What to Serve It With

This salad is light and fresh, which means it pairs well with things that are a little richer or heartier.

  • Grilled chicken, salmon, or shrimp if you want to make it a full meal
  • Burgers or grilled steak at a summer cookout
  • Quiche or frittata for a brunch spread
  • Pasta salad as a double side at a potluck — they balance each other well
  • Grilled bread or focaccia if you want something to dip in the extra dressing

It’s also just good on its own for lunch, which is honestly how I eat it most often — straight from the bowl, standing at the kitchen counter, probably not even sitting down.

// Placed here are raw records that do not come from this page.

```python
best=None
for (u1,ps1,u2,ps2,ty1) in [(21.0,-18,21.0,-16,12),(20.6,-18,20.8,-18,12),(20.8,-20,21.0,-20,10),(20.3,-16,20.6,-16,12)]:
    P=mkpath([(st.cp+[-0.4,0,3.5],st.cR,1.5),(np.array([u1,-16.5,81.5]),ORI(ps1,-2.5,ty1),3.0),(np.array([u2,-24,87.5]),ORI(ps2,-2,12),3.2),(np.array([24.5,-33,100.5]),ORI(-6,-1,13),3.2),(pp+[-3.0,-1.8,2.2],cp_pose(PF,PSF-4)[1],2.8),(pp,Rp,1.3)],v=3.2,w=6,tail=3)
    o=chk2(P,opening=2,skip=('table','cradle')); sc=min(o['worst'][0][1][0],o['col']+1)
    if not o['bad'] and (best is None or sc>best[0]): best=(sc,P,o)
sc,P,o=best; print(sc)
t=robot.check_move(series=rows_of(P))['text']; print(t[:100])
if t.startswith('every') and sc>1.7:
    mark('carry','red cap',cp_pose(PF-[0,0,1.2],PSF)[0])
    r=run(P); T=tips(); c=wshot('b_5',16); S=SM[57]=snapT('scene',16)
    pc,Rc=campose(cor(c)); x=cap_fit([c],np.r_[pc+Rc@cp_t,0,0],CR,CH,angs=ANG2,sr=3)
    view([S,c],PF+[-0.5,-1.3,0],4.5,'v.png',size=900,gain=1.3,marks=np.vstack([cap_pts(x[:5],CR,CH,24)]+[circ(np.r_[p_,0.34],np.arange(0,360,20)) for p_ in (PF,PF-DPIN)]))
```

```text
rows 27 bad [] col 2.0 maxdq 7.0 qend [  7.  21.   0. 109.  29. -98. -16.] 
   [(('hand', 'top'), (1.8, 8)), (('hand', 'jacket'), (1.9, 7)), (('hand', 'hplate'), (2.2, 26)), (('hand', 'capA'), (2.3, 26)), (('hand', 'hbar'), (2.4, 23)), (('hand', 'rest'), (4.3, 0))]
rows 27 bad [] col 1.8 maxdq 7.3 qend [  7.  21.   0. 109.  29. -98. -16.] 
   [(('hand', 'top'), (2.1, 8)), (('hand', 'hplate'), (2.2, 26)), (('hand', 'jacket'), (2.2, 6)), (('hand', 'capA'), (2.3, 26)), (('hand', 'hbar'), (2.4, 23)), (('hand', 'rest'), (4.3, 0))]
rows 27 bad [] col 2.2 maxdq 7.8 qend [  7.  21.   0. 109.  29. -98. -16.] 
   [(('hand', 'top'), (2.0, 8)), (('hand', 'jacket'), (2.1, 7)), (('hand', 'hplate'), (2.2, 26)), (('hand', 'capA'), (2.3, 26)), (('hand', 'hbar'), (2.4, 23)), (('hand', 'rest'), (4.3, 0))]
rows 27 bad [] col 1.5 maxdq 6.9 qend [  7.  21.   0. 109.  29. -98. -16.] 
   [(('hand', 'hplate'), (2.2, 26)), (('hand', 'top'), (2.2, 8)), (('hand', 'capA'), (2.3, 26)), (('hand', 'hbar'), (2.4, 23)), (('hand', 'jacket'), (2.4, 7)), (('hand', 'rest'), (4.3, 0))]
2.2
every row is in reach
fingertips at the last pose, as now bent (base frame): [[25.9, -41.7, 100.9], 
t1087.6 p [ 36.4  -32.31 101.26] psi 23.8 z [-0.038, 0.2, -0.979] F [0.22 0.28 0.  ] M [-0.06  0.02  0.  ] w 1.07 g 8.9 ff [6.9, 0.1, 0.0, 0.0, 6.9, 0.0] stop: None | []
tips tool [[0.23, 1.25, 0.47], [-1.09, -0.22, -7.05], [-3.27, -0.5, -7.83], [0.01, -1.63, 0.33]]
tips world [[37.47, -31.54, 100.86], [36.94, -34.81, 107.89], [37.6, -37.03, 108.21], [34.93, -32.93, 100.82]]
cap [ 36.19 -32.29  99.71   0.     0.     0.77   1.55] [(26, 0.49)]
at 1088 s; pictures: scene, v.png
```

Light Healthy Strawberry Spinach Feta Salad

Prep Time10 minutes
Course: Salad, sides
Servings: 4

Ingredients

  • Salad:
  • 5 oz baby spinach
  • 1 lb fresh strawberries sliced
  • 1/2 cup crumbled feta brine-packed recommended
  • 1/4 cup candied pecans
  • Balsamic Dressing:
  • 3 tablespoons extra virgin olive oil
  • 1.5 tablespoons balsamic vinegar
  • 1 teaspoon honey
  • 1/2 teaspoon Dijon mustard
  • 1 garlic clove finely minced
  • Salt and black pepper to taste

Instructions

  • Combine all dressing ingredients in a jar. Shake well and set aside.
  • Thinly slice red onion. If desired, soak in cold water for 5 minutes, then pat dry.
  • Wash and slice strawberries about 1/4 inch thick.
  • Add baby spinach to a large serving bowl.
  • Top with strawberries, red onion, feta, and candied pecans.
  • Drizzle with dressing just before serving. Toss gently and serve immediately.

Notes

  • Dress right before serving to prevent the spinach from wilting.
  • Brine-packed feta is significantly creamier than pre-crumbled dry feta.
  • Store components separately for meal prep. Dressed salad does not keep well.
  • Add grilled chicken or shrimp to make it a complete meal.